Dormont and Mount Lebanon are two adjacent and critical municipalities in the southern suburbs of Pittsburgh, which happen to share parking, transit, traffic signaling, and congestion management challenges across a shared Business Rt 19 corridor. We propose to work collaboratively with them over time to develop innovative solutions in a shared corridor, but will initially focus on parking data analysis and management. We will produce a web application that can provide parking information across the municipal boundaries, and consider pricing changes to enhance revenue.    
Description
Dormont and Mount Lebanon are two adjacent and critical municipalities in the southern suburbs of Pittsburgh. They comprise a significant portion of domiciled commuters to the city, but also share portions of a key commuting corridor to downtown - business Rt. 19 (aka West Liberty Avenue / Washington Rd) - that is used by many residents in the south hills.  Rt. 19 spans approximately one mile in the two communities.

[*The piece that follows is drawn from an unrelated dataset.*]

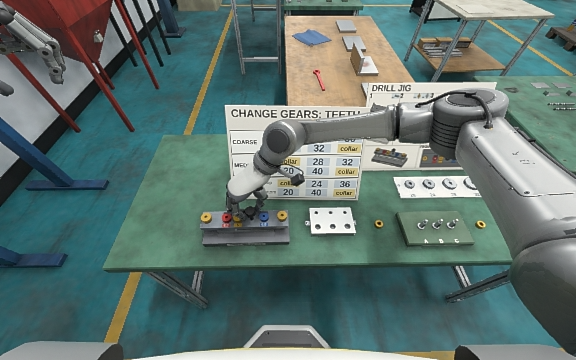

The two municipalities also have geographic and demographic profiles that are promising for such a case study.  Business Rt. 19 bisects each community, and Dormont density on par with downtown - with about 9,000 residents in 0.7 square miles.  Mount Lebanon is much larger (33,000 people in 6 square miles) and has a density similar to Dormont on the adjacent end but is more suburban as Rt. 19 progresses towards the south.  In both communities, Business 19 forms the core central business district of the community. 

This one mile stretch has approximately 20 signalized intersections, and varies from one-lane bidirectional traffic with shoulder parking on both sides to two-lane bidirectional traffic.  Parking in both communities is at a premium during various times of the day, leading to additional traffic problems for both residents as well as visitors. The two communities use different vendors for parking payment and data collection services (MeterFeeder and Streetline) and have access to multiple years of historical data. They also have different technologies and vendors for their existing signal management efforts.

This corridor can become very congested during morning and afternoon rush hours, which also disrupts the efficiency and patronage of local businesses. There is relatively high use of public transit (20-30% in the two communities), of which there are 5 existing “T” light rail stations near or along Rt. 19. The presence of this existing infrastructure creates another compelling reason for supporting analysis in this corridor.

A final justification for the social aspects of this project is that both Dormont and Mt. Lebanon, given their history and size, are walking communities. Many school students walk in Dormont to elementary schools, and all students in Mt. Lebanon from K-12 walk to school (no bus service is provided) and most of the schools are on or very close to the corridor. Beyond adding to the “walking community” aspect, this means that any changes to the transportation system in this corridor must ensure that public safety is maintained, i.e., that vehicular speeds are not increased as a result of increasing efficiency.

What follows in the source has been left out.